AI

Guide to Understanding, Building, and Optimizing API Call Agents

The role of artificial intelligence in technology companies is developing rapidly. AI use cases have evolved from passive information processing to active subjects who can perform tasks. According to a global AI adoption survey conducted by Georgian and Newtonx in March 2025, 91% of technology executives are reportedly using Agentic AI during the growth phase and enterprise companies are using or planning to use Agentic AI.

API call agents are the primary example of transfer to agents. API call agents use large language models (LLMS) to interact with software systems through their application programming interfaces (APIs).

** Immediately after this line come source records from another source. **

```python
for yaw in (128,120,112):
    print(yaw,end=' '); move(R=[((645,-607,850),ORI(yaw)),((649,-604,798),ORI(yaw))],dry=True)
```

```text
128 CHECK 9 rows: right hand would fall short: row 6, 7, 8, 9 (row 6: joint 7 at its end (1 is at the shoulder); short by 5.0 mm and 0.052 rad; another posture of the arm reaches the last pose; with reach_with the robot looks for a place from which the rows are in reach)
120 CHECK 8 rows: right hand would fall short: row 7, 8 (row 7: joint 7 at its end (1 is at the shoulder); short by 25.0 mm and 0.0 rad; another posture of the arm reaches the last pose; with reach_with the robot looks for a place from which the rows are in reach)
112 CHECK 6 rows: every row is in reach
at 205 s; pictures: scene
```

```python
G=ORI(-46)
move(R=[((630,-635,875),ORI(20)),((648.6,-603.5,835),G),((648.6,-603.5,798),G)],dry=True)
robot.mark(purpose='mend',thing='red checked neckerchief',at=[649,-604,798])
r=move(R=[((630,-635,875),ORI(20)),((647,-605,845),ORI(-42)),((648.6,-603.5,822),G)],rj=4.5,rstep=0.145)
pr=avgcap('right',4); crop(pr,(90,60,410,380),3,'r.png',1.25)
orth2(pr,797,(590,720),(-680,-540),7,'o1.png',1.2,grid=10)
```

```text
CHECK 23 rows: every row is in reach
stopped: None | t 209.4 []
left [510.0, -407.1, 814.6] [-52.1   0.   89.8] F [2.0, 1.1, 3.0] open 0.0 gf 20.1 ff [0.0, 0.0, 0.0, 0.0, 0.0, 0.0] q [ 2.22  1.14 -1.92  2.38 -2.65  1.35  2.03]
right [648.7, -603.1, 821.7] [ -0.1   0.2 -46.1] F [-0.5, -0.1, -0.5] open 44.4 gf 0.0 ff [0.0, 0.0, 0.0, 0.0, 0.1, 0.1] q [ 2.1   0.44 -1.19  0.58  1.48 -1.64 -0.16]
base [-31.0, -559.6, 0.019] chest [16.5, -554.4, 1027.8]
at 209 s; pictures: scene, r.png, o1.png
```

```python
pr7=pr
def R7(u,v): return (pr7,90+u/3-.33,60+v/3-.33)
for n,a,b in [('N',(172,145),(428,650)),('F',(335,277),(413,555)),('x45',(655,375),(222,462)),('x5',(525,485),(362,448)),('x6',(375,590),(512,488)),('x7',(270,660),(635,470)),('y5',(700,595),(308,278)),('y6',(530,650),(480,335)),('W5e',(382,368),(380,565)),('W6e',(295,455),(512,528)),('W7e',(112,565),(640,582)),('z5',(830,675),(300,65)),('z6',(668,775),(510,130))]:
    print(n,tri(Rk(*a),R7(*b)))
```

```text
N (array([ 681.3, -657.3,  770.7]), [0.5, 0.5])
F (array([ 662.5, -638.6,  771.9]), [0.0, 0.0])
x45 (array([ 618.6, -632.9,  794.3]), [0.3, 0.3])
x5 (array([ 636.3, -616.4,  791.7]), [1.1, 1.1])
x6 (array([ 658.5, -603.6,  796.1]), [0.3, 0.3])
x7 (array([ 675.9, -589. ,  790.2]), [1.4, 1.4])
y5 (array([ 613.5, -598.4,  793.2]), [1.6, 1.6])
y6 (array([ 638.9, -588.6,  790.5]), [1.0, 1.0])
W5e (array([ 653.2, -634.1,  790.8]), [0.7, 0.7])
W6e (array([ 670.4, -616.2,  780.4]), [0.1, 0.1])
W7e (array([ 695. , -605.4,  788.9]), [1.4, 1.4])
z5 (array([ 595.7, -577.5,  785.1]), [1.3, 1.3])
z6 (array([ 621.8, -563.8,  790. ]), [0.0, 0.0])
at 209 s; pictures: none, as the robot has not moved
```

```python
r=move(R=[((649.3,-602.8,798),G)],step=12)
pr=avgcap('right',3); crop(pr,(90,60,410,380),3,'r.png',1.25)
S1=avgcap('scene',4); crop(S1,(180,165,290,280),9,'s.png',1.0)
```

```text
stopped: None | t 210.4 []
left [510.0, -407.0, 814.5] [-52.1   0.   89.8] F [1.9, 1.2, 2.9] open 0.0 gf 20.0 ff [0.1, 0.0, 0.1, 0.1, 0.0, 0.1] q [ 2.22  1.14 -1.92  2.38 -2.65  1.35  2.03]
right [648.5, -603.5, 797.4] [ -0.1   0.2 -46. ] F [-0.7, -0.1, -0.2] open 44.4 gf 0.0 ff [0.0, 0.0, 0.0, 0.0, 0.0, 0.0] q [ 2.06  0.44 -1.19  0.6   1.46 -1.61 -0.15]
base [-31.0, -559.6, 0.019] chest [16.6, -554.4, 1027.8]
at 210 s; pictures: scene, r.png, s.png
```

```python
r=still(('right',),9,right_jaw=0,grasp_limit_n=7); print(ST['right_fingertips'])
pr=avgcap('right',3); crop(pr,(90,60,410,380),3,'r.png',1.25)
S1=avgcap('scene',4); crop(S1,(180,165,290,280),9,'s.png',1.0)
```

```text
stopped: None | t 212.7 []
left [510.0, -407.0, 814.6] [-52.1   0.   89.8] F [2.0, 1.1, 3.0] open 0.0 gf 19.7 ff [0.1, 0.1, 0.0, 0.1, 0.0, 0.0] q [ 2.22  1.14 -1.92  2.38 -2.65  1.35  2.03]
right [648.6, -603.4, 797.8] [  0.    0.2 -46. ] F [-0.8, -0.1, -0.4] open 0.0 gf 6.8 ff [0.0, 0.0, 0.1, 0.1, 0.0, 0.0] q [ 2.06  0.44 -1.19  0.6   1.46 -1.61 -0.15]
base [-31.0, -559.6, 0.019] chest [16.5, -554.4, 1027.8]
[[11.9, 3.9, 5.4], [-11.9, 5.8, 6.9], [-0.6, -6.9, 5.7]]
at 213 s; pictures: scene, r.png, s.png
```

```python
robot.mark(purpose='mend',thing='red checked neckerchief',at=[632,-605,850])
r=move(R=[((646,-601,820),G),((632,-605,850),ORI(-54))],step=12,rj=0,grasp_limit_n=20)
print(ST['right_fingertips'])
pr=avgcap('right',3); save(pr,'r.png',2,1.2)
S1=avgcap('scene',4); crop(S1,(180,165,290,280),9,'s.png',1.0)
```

For example, by converting natural language commands into precise API calls, the agent can retrieve real-time data, automate daily tasks, and even control other software systems. This feature translates AI agents into a useful intermediary between human intentions and software capabilities.

The company is currently using API call agents in various fields, including:

  • Consumer apps: Assistants such as Apple Siri or Amazon’s Alexa are designed to simplify daily tasks such as controlling smart home devices and bookings.
  • Enterprise Workflow: Enterprises have deployed API agents to automate repetitive tasks, such as retrieving data from CRM, generating reports, or merging information from internal systems.
  • Data Retrieval and Analysis: Enterprises are using API proxy to simplify access to proprietary datasets, subscription-based resources, and public APIs to generate insights.

In this article, I will use an engineering-centric approach to understanding, building and optimizing API call proxy. The materials in this article are based in part on practical research and development conducted by the Georgian AI laboratory. The motivational question for most of AI Labs research in the field of API call agents is: “If an organization has an API, what is the most effective way to build a proxy that can be contacted with that API in natural language?”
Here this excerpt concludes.